How to design the fun out of things

by Brock Dubbels | at MinneBar 10

There is nothing more wondrous in software than a dancing bear. Well, maybe an evil dancing bear. In this workshop, learn to express your schadenfreude through the design of software. Learn the glorious irony in the creation of pain stations: a paradise lost complete with repetitive treadmills of grinding.

Alternatively, if you enjoy babygoats on trampolines and other "happy things, this session will provide a model for learn to design invoke play, and sustain it through interaction and feedback, and if you are evil, then take it away. We learn three aspects of discount design methods as simplified user testing, narrowed prototypes, and heuristic flow models for delivering software for impact and persuasion.
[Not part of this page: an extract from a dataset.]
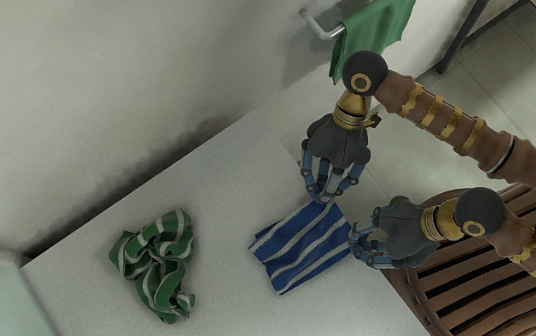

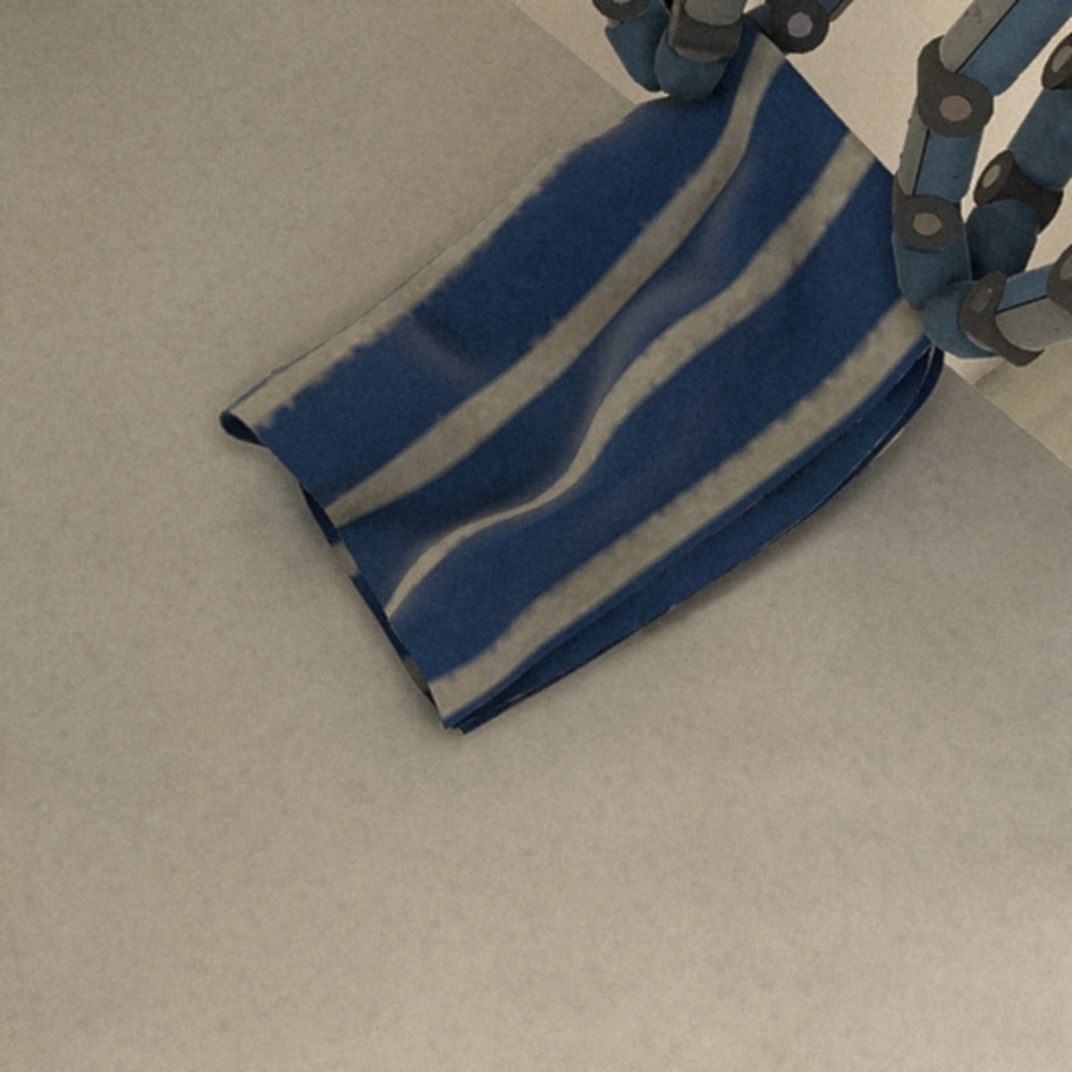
Create live action simulation, with insights on the difference between imitation and emulation, and when they are most useful. Use ethnographic methods for conducting contextual analysis, learn about data-informed models; create documentation like procedural workflows and hierarchical flow charts for the creation of your very own WAAD (work activity affinity diagram) fro creating needs, requirements and design

Beginner

Brock Dubbels

Brock Dubbels currently conducts psychological research at the GScale Game Development and Laboratory at McMaster University. He has worked as a Fulbright Scholar at the Norwegian Institute of Science and Technology; at Xerox PARC and Oracle, and as a research associate at the Center for Cognitive Science at the University of Minnesota. His specialties include user research, user experience, and software project management. He teaches course work on games and cognition, and how learning research can improve game design for return on investment (ROI). He is also the founder and principal learning architect at www.vgalt.com for design, production, usability assessment and evaluation of learning systems and games.He is also the founder of the HammerTownCoderDojo.org, an organization providing free programming instruction to children, and is the Editor in Chief of the International Journal of Games and Computer Mediated Simulations.